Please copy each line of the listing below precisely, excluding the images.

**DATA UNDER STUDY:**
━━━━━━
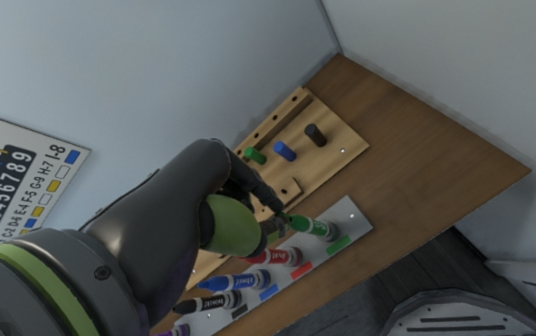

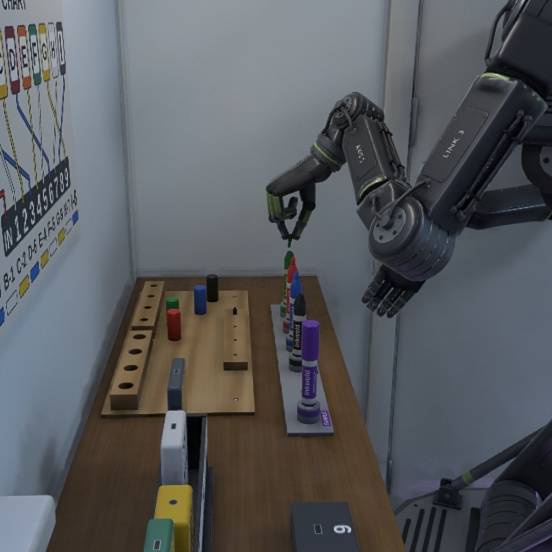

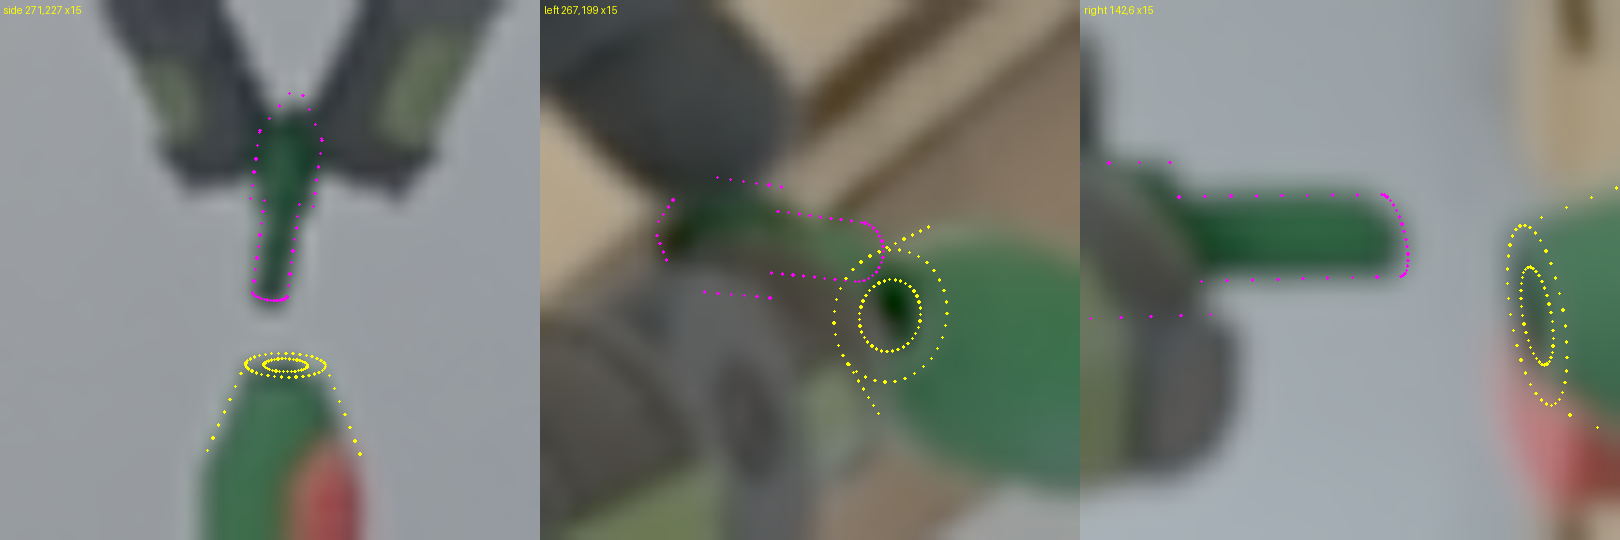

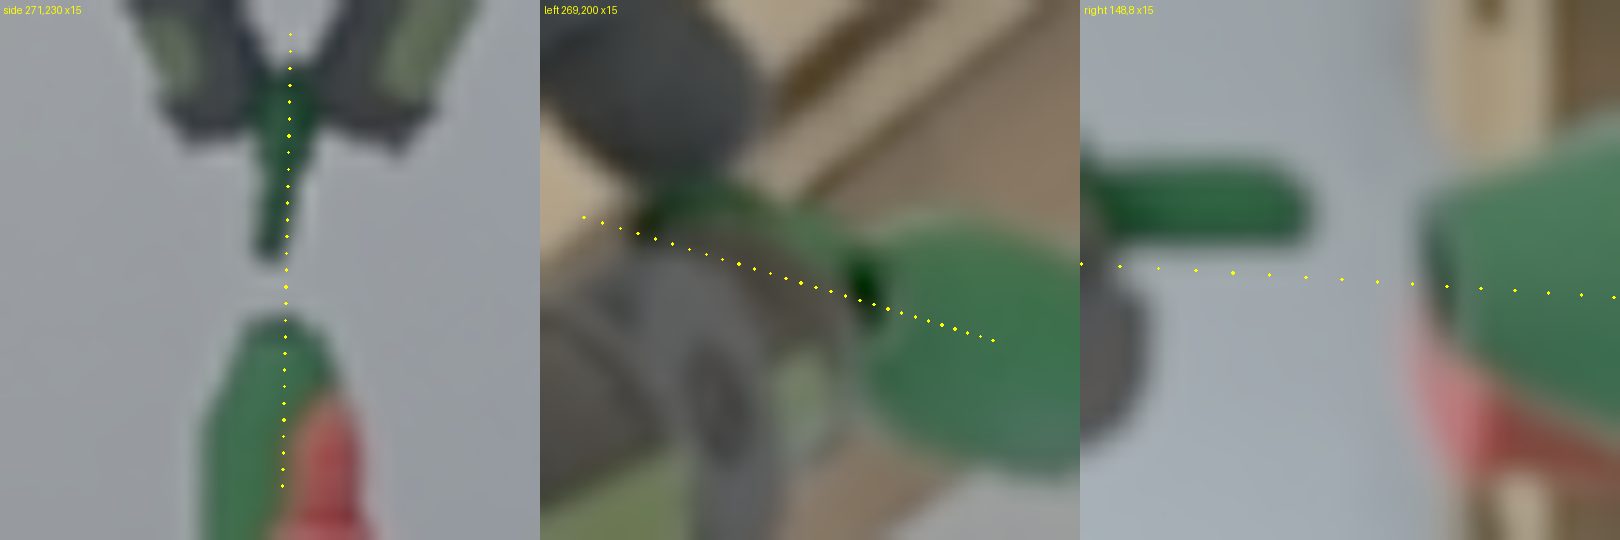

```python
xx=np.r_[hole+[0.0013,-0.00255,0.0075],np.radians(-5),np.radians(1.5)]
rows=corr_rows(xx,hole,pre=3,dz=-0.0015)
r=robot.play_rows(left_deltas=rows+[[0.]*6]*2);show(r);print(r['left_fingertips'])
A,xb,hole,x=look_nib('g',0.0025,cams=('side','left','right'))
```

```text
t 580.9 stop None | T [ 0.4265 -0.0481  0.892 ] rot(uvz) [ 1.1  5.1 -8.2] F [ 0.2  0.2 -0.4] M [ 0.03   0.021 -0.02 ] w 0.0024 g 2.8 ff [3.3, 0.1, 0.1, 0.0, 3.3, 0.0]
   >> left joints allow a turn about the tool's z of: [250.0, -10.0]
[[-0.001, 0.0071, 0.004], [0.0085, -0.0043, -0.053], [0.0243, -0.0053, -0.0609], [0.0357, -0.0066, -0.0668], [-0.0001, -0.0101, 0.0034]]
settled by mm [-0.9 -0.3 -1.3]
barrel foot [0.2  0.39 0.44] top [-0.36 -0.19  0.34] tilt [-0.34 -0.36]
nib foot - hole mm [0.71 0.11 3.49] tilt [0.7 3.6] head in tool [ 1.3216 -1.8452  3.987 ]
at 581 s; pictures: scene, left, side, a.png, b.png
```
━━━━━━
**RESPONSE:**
```python
xx=np.r_[hole+[0.0013,-0.00255,0.0075],np.radians(-5),np.radians(1.5)]
rows=corr_rows(xx,hole,pre=3,dz=-0.0015)
r=robot.play_rows(left_deltas=rows+[[0.]*6]*2);show(r);print(r['left_fingertips'])
A,xb,hole,x=look_nib('g',0.0025,cams=('side','left','right'))
```

```text
t 580.9 stop None | T [ 0.4265 -0.0481  0.892 ] rot(uvz) [ 1.1  5.1 -8.2] F [ 0.2  0.2 -0.4] M [ 0.03   0.021 -0.02 ] w 0.0024 g 2.8 ff [3.3, 0.1, 0.1, 0.0, 3.3, 0.0]
   >> left joints allow a turn about the tool's z of: [250.0, -10.0]
[[-0.001, 0.0071, 0.004], [0.0085, -0.0043, -0.053], [0.0243, -0.0053, -0.0609], [0.0357, -0.0066, -0.0668], [-0.0001, -0.0101, 0.0034]]
settled by mm [-0.9 -0.3 -1.3]
barrel foot [0.2  0.39 0.44] top [-0.36 -0.19  0.34] tilt [-0.34 -0.36]
nib foot - hole mm [0.71 0.11 3.49] tilt [0.7 3.6] head in tool [ 1.3216 -1.8452  3.987 ]
at 581 s; pictures: scene, left, side, a.png, b.png
```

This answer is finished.